Surge in Bearish Leveraged ETFs Signals Growing Anxiety Over Nvidia's Market Performance
By Suzanne McGee
(Multibagger) - Interest in leveraged exchange-traded funds (ETFs) that profit when Nvidia (NASDAQ: NVDA) shares decline has surged, reflecting investor apprehension surrounding the chipmaker's recent quarterly earnings report. This trend is evident from the latest data provided by ETF issuers.
Nvidia, having surpassed Microsoft (NASDAQ: MSFT) in June to become the world's most valuable company, wields significant influence over major stock indexes. Consequently, its quarterly earnings announcements have become crucial market events.
Investor anxiety about Nvidia meeting soaring earnings expectations is palpable. The shares outstanding in leveraged inverse ETFs, which offer bearish positions on Nvidia, have grown more rapidly than those in bullish leveraged ETFs. These bearish ETFs aim for daily returns twice the size of any decline in Nvidia’s stock, whereas bullish ETFs leverage derivatives to double any daily gains.
"You can read into that data the changing sentiment about Nvidia's outlook," stated Will Rhind, CEO of GraniteShares. "As Nvidia becomes more volatile, we seem to be witnessing greater interest in taking a position in the bear ETF."
Following Nvidia's recent quarterly forecast, which fell short of lofty investor expectations, its stock experienced a drop. Between May 21 and the latest earnings release, shares outstanding in the GraniteShares 2x Short NVDA Daily ETF soared by 446%. In contrast, the shares outstanding in the GraniteShares 2x Long NVDA Daily ETF increased by only 85%.
The trend is even more pronounced in similar ETFs issued by REX Shares and Tuttle Capital Management. The number of shares outstanding in the T-Rex 2x Inverse Nvidia Daily ETF has increased tenfold since Nvidia's May earnings report.
While leveraged ETFs connected to other high-profile stocks like Alphabet (NASDAQ: GOOGL) and Microsoft exist, Nvidia and Tesla (NASDAQ: TSLA) dominate the leveraged ETF market due to their high profile and share volatility.
Scott Acheychek, Chief Operating Officer of REX Financial, noted that new investors gravitating towards leveraged bearish ETFs might be concerned about Nvidia's volatility as each earnings report raises expectations. Others might use these ETFs to hedge their long positions or manage tax obligations.
Despite the rapid growth of bearish ETFs, bullish products still dominate in terms of size and growth. The GraniteShares 2x Long NVDA Daily ETF boasts $6 billion in assets and has seen inflows of $2.95 billion over the past three months. Comparatively, its 2x bearish counterpart holds $69 million in assets, with $63 million in inflows during the same period.
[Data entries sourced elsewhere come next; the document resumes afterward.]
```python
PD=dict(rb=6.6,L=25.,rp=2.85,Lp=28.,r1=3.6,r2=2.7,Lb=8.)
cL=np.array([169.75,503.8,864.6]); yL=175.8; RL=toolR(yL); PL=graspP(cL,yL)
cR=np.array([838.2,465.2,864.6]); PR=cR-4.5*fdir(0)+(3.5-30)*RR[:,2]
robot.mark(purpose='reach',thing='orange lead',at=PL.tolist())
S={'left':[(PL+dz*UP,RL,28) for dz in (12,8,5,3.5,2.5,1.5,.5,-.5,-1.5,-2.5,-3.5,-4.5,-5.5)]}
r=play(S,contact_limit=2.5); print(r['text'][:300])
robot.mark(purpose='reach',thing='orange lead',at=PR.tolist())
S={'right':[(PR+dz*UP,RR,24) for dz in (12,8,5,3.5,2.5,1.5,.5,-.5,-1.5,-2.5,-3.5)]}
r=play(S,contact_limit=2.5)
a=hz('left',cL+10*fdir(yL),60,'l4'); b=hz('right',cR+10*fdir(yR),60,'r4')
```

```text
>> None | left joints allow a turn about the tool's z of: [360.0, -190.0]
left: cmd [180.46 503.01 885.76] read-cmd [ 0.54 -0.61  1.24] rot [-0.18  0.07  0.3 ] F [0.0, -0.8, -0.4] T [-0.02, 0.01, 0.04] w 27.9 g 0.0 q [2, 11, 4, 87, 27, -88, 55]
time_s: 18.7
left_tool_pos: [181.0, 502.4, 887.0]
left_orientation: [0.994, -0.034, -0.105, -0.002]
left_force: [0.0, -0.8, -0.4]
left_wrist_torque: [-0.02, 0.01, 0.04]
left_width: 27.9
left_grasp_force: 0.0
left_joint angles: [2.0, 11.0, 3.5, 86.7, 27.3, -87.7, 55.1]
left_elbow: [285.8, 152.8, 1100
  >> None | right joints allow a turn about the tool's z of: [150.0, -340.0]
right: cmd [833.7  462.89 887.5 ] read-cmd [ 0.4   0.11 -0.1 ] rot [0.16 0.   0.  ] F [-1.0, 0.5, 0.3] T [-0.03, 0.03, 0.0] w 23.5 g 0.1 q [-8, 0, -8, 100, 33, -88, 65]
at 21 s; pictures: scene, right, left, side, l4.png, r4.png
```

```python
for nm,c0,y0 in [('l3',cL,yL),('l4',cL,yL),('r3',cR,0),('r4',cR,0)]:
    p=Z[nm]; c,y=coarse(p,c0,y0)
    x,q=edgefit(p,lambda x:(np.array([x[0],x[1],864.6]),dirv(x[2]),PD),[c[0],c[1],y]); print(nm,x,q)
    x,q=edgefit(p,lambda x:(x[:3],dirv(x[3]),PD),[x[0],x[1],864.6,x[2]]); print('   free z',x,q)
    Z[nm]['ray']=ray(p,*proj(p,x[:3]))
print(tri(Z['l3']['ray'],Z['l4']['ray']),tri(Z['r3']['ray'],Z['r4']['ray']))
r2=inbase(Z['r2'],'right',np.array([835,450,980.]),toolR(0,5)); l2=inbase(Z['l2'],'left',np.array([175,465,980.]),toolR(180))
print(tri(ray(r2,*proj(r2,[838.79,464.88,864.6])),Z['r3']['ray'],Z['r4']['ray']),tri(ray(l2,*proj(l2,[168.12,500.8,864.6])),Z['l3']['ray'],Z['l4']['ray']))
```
Breaking It Down: What This Means for You
What is this about?
This article discusses the increasing interest in leveraged ETFs, particularly those that profit from Nvidia's stock falling. Leveraged ETFs amplify the daily gains or losses of a stock, making them high-risk, high-reward investment tools.
Why should you care?
Nvidia is a major player in the tech industry, and its stock performance can significantly impact the market. The growing interest in bearish ETFs suggests that investors are becoming cautious about Nvidia's future performance, which could indicate broader market volatility.
How can this affect your finances?
If you invest in tech stocks or ETFs, understanding the sentiment around major companies like Nvidia can help you make more informed decisions. The rise in bearish leveraged ETFs could be a signal to reassess your portfolio and consider hedging strategies to protect against potential downturns.
By keeping an eye on these market signals, you can better navigate the complexities of investing and safeguard your financial well-being.